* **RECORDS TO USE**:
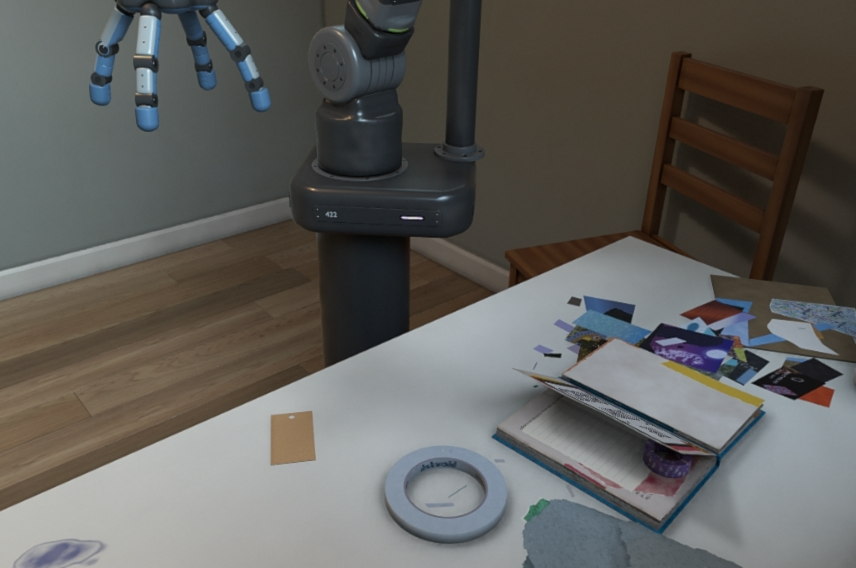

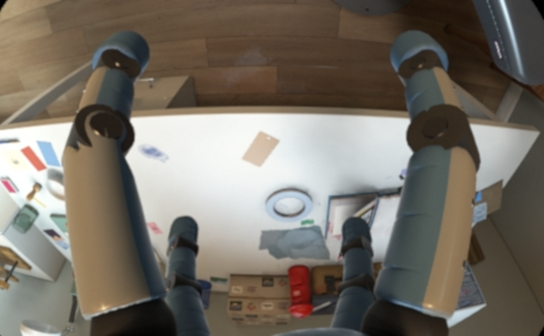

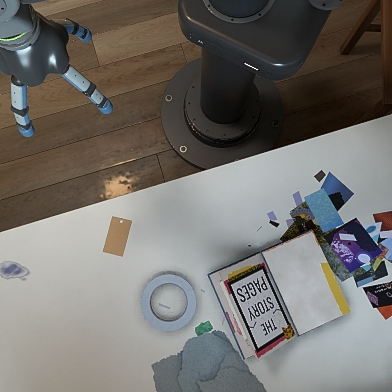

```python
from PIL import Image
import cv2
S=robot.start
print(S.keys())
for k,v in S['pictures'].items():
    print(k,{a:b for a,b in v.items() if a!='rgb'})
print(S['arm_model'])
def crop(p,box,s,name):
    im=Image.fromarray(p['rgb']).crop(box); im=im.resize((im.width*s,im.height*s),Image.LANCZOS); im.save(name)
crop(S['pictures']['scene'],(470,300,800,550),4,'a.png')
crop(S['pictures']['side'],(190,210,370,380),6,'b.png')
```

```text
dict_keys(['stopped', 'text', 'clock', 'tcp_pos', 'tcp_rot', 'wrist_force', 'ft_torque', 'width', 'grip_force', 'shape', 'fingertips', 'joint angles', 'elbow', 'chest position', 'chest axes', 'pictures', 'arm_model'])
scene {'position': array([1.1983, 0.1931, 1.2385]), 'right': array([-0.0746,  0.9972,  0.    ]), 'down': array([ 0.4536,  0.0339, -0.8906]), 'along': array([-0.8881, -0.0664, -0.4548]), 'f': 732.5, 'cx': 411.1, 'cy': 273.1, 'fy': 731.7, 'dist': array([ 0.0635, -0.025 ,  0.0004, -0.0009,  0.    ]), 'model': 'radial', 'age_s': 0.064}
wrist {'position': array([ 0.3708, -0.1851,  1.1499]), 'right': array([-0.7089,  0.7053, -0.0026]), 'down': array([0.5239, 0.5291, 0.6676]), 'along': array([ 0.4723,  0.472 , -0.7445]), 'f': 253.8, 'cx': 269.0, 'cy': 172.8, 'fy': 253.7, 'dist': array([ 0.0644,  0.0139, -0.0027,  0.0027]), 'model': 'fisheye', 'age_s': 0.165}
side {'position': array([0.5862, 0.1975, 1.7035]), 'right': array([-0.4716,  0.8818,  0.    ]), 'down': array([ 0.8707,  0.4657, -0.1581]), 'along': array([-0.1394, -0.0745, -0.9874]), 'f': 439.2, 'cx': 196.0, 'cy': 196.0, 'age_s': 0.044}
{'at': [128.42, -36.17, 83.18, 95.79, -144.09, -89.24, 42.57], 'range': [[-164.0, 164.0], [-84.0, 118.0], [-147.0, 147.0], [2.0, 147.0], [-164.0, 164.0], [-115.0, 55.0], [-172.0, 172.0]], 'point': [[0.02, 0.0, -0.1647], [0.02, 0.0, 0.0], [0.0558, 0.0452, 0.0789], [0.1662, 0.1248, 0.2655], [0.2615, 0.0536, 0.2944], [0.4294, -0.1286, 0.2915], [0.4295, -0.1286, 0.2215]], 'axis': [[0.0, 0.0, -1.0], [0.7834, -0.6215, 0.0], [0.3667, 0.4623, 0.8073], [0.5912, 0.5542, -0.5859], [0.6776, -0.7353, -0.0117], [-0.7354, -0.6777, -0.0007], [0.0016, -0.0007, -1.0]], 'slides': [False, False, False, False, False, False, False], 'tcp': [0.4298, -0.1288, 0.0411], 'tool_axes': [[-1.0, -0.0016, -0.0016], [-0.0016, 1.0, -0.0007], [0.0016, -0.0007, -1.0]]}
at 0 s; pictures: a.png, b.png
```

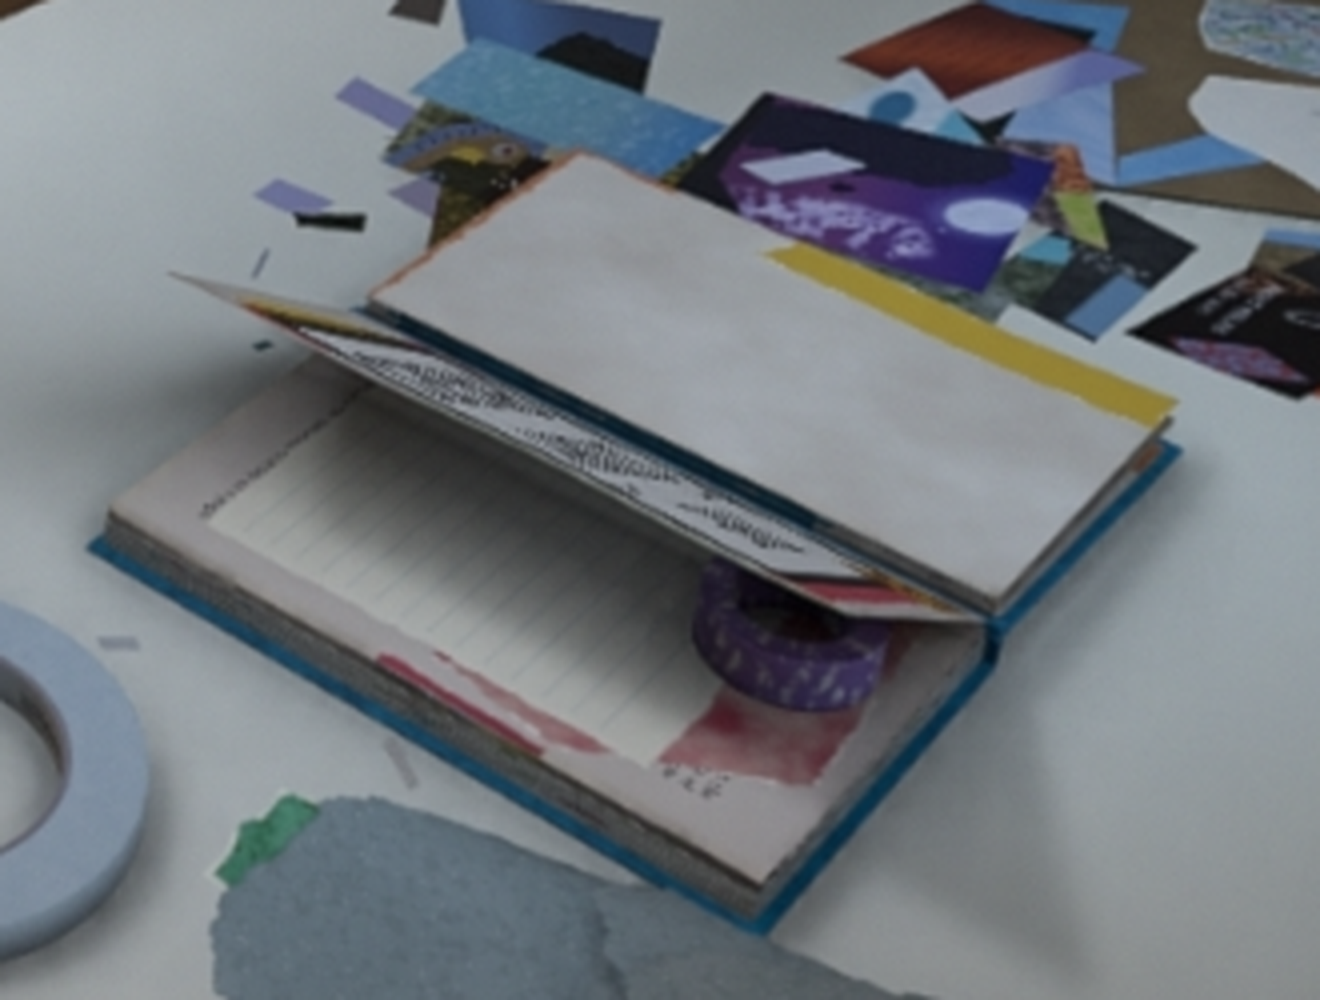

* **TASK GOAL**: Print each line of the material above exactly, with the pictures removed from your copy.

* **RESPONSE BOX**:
```python
from PIL import Image
import cv2
S=robot.start
print(S.keys())
for k,v in S['pictures'].items():
    print(k,{a:b for a,b in v.items() if a!='rgb'})
print(S['arm_model'])
def crop(p,box,s,name):
    im=Image.fromarray(p['rgb']).crop(box); im=im.resize((im.width*s,im.height*s),Image.LANCZOS); im.save(name)
crop(S['pictures']['scene'],(470,300,800,550),4,'a.png')
crop(S['pictures']['side'],(190,210,370,380),6,'b.png')
```

```text
dict_keys(['stopped', 'text', 'clock', 'tcp_pos', 'tcp_rot', 'wrist_force', 'ft_torque', 'width', 'grip_force', 'shape', 'fingertips', 'joint angles', 'elbow', 'chest position', 'chest axes', 'pictures', 'arm_model'])
scene {'position': array([1.1983, 0.1931, 1.2385]), 'right': array([-0.0746,  0.9972,  0.    ]), 'down': array([ 0.4536,  0.0339, -0.8906]), 'along': array([-0.8881, -0.0664, -0.4548]), 'f': 732.5, 'cx': 411.1, 'cy': 273.1, 'fy': 731.7, 'dist': array([ 0.0635, -0.025 ,  0.0004, -0.0009,  0.    ]), 'model': 'radial', 'age_s': 0.064}
wrist {'position': array([ 0.3708, -0.1851,  1.1499]), 'right': array([-0.7089,  0.7053, -0.0026]), 'down': array([0.5239, 0.5291, 0.6676]), 'along': array([ 0.4723,  0.472 , -0.7445]), 'f': 253.8, 'cx': 269.0, 'cy': 172.8, 'fy': 253.7, 'dist': array([ 0.0644,  0.0139, -0.0027,  0.0027]), 'model': 'fisheye', 'age_s': 0.165}
side {'position': array([0.5862, 0.1975, 1.7035]), 'right': array([-0.4716,  0.8818,  0.    ]), 'down': array([ 0.8707,  0.4657, -0.1581]), 'along': array([-0.1394, -0.0745, -0.9874]), 'f': 439.2, 'cx': 196.0, 'cy': 196.0, 'age_s': 0.044}
{'at': [128.42, -36.17, 83.18, 95.79, -144.09, -89.24, 42.57], 'range': [[-164.0, 164.0], [-84.0, 118.0], [-147.0, 147.0], [2.0, 147.0], [-164.0, 164.0], [-115.0, 55.0], [-172.0, 172.0]], 'point': [[0.02, 0.0, -0.1647], [0.02, 0.0, 0.0], [0.0558, 0.0452, 0.0789], [0.1662, 0.1248, 0.2655], [0.2615, 0.0536, 0.2944], [0.4294, -0.1286, 0.2915], [0.4295, -0.1286, 0.2215]], 'axis': [[0.0, 0.0, -1.0], [0.7834, -0.6215, 0.0], [0.3667, 0.4623, 0.8073], [0.5912, 0.5542, -0.5859], [0.6776, -0.7353, -0.0117], [-0.7354, -0.6777, -0.0007], [0.0016, -0.0007, -1.0]], 'slides': [False, False, False, False, False, False, False], 'tcp': [0.4298, -0.1288, 0.0411], 'tool_axes': [[-1.0, -0.0016, -0.0016], [-0.0016, 1.0, -0.0007], [0.0016, -0.0007, -1.0]]}
at 0 s; pictures: a.png, b.png
```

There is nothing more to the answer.